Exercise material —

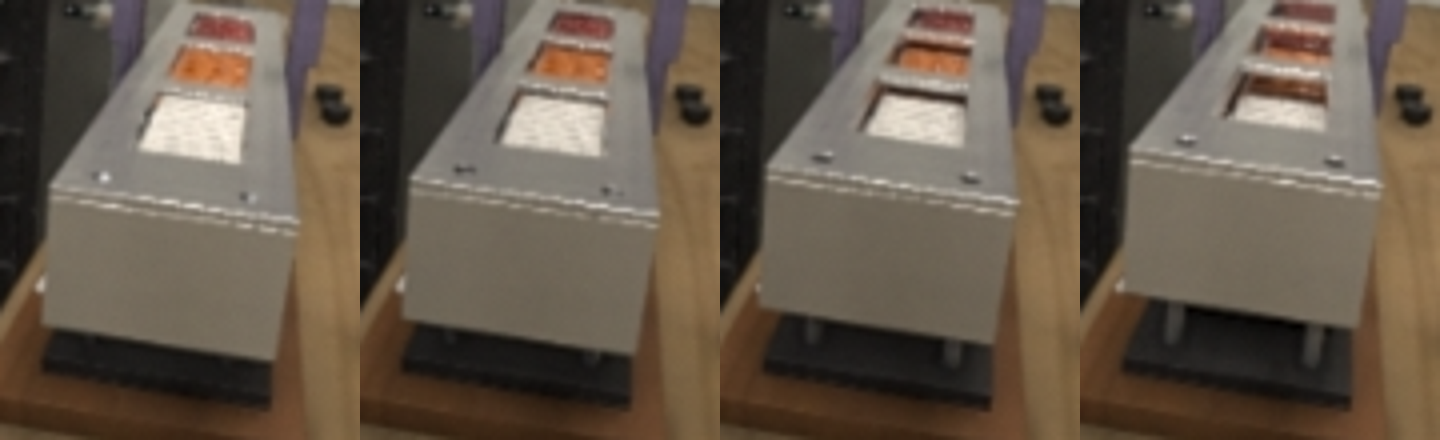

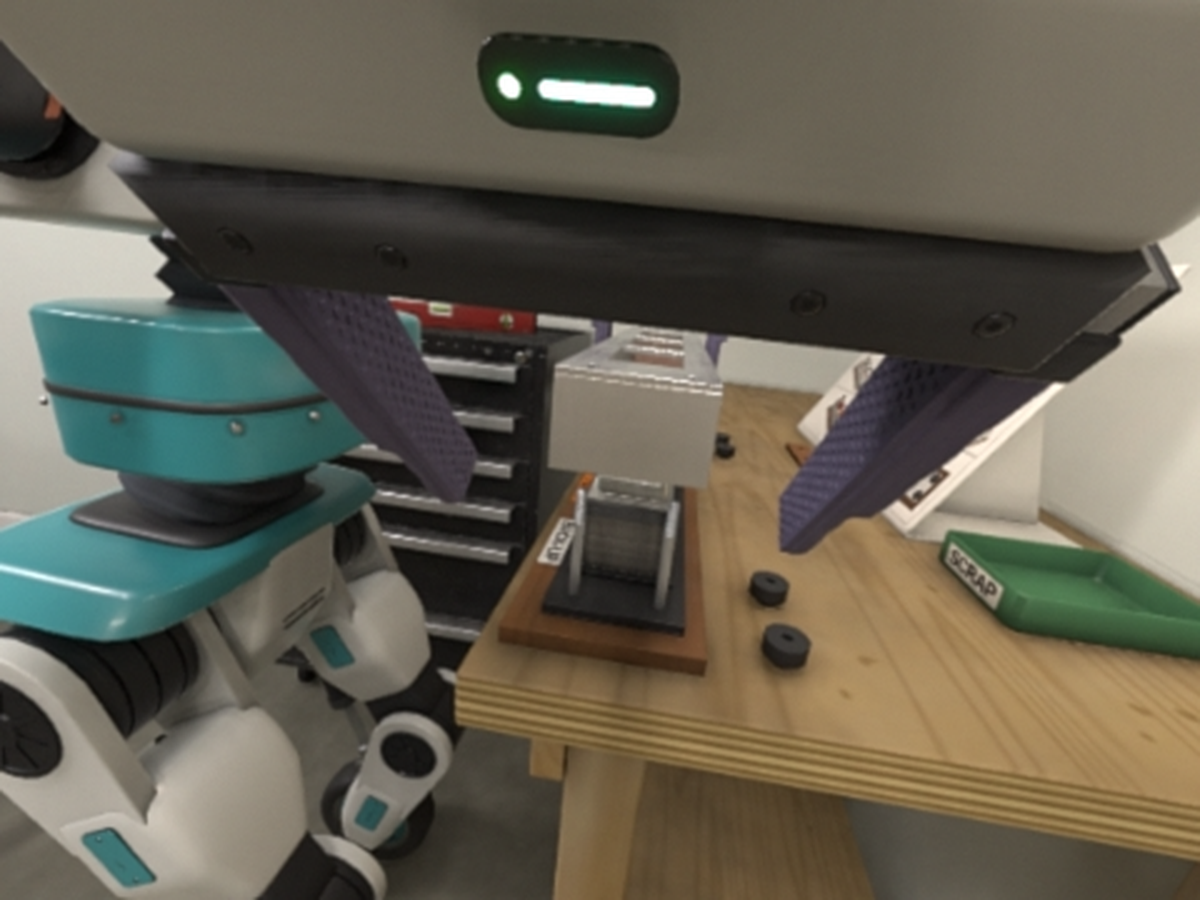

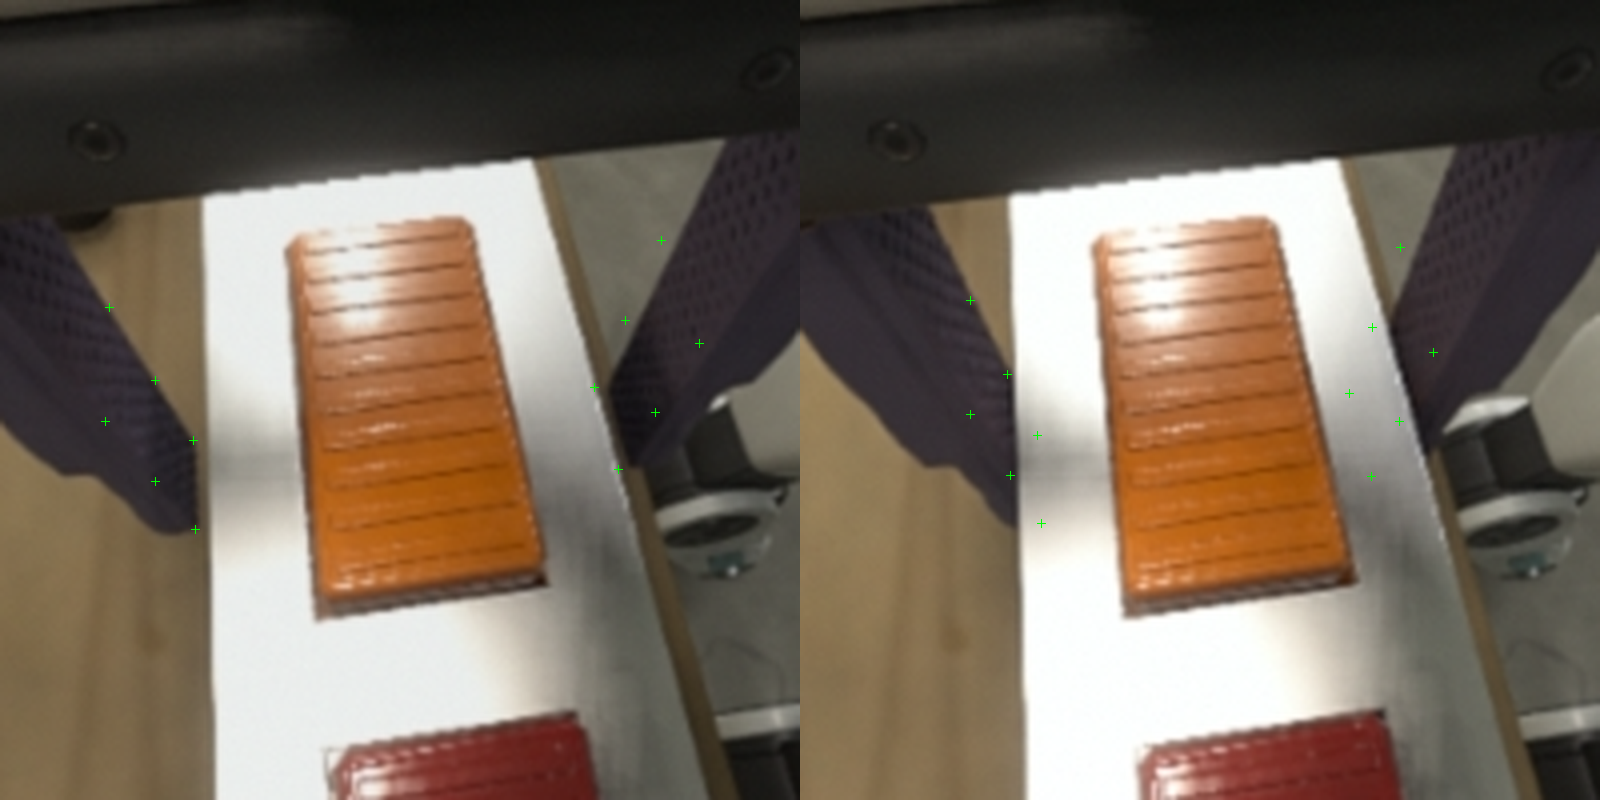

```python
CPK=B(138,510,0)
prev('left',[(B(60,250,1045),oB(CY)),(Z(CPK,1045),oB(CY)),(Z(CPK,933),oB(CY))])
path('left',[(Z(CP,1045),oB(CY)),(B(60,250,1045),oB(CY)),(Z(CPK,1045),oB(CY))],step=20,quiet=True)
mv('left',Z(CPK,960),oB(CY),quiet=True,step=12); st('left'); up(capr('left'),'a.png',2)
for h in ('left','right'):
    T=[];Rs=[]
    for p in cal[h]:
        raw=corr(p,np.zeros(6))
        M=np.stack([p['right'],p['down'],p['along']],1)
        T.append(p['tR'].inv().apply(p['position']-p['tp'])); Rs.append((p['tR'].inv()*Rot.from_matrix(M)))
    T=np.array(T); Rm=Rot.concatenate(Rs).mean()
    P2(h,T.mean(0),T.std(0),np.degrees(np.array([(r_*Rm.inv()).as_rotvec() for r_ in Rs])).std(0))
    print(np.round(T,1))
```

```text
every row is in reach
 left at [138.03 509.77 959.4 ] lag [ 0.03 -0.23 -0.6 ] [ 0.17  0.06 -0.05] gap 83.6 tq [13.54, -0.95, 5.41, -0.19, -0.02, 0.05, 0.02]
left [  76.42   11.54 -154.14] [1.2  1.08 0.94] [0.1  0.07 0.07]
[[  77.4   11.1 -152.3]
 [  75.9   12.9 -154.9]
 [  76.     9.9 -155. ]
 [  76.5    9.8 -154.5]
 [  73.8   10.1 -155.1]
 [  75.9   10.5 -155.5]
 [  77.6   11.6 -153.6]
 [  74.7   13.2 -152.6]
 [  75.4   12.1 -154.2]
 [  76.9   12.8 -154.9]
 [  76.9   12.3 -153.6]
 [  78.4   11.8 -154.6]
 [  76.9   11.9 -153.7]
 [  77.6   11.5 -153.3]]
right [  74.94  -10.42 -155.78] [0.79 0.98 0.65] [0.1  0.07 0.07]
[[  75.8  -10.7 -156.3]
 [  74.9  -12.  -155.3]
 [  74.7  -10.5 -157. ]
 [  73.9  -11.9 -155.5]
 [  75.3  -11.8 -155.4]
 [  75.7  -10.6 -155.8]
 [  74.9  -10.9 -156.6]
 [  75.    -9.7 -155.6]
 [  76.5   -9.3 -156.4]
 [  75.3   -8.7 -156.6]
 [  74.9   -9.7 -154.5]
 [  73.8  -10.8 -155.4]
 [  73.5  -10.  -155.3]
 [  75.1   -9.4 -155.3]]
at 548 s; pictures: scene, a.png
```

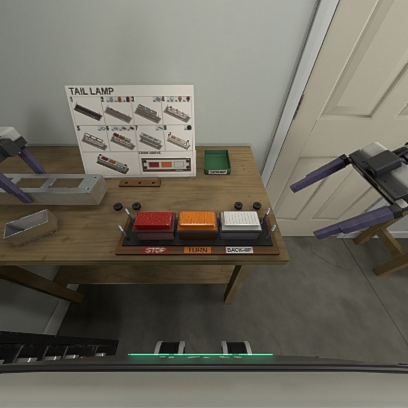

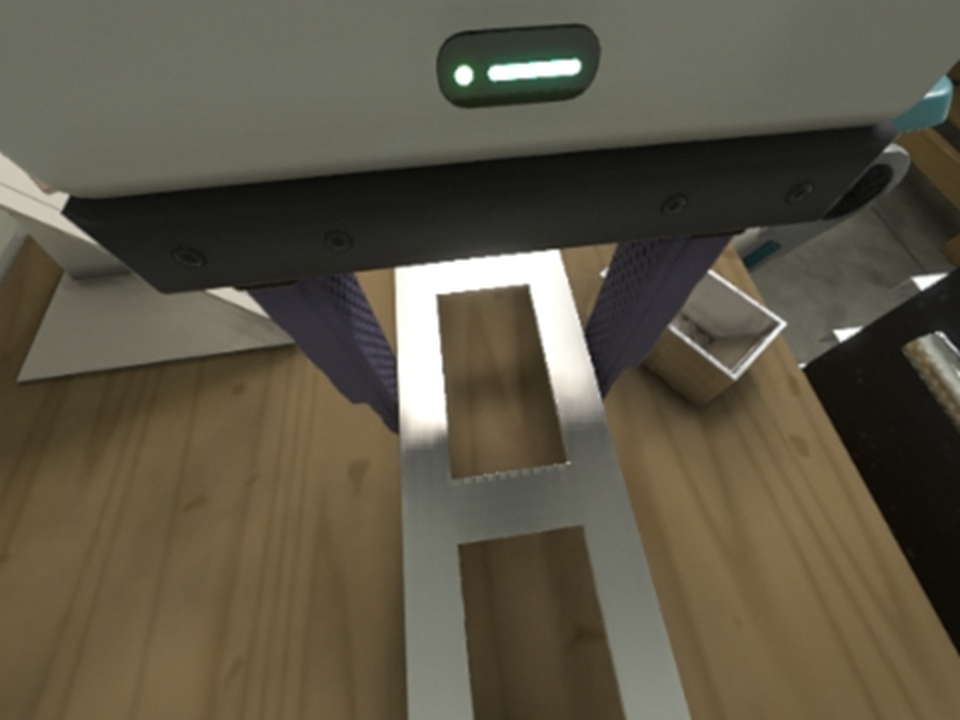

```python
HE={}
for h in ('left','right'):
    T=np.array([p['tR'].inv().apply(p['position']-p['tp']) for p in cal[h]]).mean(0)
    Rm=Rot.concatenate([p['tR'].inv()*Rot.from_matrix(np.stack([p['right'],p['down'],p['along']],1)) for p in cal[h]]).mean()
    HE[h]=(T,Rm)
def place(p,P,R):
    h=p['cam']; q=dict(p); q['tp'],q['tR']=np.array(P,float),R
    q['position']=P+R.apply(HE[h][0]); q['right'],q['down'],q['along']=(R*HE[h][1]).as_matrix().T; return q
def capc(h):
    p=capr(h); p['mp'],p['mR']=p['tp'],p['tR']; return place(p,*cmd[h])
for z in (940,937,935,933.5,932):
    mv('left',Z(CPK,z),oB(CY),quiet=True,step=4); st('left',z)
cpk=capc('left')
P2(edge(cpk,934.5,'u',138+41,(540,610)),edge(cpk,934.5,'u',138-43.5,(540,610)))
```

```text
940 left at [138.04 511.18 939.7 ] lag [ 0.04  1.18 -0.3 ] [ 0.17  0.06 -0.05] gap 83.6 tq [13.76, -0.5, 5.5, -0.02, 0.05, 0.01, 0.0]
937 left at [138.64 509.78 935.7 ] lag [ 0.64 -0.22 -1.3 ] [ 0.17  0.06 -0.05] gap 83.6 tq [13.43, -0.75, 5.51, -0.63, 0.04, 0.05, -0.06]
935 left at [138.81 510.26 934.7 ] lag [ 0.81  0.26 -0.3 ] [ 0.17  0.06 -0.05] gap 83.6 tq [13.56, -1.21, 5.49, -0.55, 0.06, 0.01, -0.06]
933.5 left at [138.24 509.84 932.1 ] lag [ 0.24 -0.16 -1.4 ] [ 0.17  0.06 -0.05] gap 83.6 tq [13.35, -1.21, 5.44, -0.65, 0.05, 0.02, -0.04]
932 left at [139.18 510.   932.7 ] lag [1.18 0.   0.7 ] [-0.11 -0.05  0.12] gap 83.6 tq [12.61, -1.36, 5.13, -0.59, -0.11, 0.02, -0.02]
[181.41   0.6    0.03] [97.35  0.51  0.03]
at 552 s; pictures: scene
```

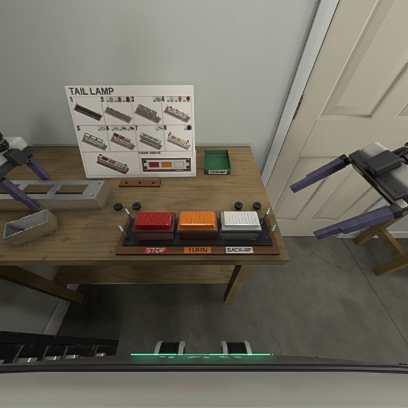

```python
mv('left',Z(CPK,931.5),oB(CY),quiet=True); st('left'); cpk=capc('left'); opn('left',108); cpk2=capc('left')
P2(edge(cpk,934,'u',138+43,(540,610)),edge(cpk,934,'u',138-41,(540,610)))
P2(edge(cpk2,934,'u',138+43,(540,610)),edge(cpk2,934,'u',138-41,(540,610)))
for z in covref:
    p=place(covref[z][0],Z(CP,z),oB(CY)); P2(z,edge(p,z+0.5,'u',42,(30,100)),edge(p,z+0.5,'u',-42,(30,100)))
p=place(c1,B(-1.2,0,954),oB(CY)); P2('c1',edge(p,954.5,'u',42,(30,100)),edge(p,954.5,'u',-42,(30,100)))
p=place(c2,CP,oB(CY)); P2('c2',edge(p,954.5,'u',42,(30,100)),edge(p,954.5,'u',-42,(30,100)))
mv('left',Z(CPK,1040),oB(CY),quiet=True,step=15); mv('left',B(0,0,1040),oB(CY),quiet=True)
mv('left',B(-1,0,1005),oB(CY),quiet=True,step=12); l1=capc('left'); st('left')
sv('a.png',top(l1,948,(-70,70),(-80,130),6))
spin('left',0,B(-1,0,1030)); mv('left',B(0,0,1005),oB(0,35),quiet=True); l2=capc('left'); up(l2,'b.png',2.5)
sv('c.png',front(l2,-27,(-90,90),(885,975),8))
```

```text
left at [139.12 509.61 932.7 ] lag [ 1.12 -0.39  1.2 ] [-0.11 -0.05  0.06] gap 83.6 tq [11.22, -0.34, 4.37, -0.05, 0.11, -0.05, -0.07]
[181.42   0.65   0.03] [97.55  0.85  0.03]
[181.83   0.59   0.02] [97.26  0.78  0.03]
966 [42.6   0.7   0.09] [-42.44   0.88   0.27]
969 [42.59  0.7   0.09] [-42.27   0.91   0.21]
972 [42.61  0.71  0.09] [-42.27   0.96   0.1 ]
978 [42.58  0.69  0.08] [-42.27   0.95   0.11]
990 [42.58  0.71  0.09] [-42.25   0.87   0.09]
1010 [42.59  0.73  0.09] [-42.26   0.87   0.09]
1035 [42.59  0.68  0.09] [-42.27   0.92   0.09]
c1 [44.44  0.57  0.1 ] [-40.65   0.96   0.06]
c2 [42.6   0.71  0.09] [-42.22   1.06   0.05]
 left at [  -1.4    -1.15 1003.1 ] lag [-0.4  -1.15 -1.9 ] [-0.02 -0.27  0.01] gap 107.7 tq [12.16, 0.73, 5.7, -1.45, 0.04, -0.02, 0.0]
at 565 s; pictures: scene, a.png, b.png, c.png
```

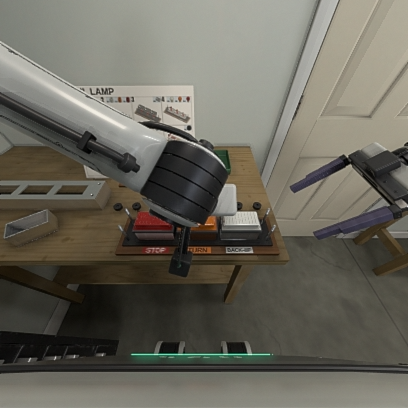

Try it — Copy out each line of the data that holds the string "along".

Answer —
        M=np.stack([p['right'],p['down'],p['along']],1)
    Rm=Rot.concatenate([p['tR'].inv()*Rot.from_matrix(np.stack([p['right'],p['down'],p['along']],1)) for p in cal[h]]).mean()
    q['position']=P+R.apply(HE[h][0]); q['right'],q['down'],q['along']=(R*HE[h][1]).as_matrix().T; return q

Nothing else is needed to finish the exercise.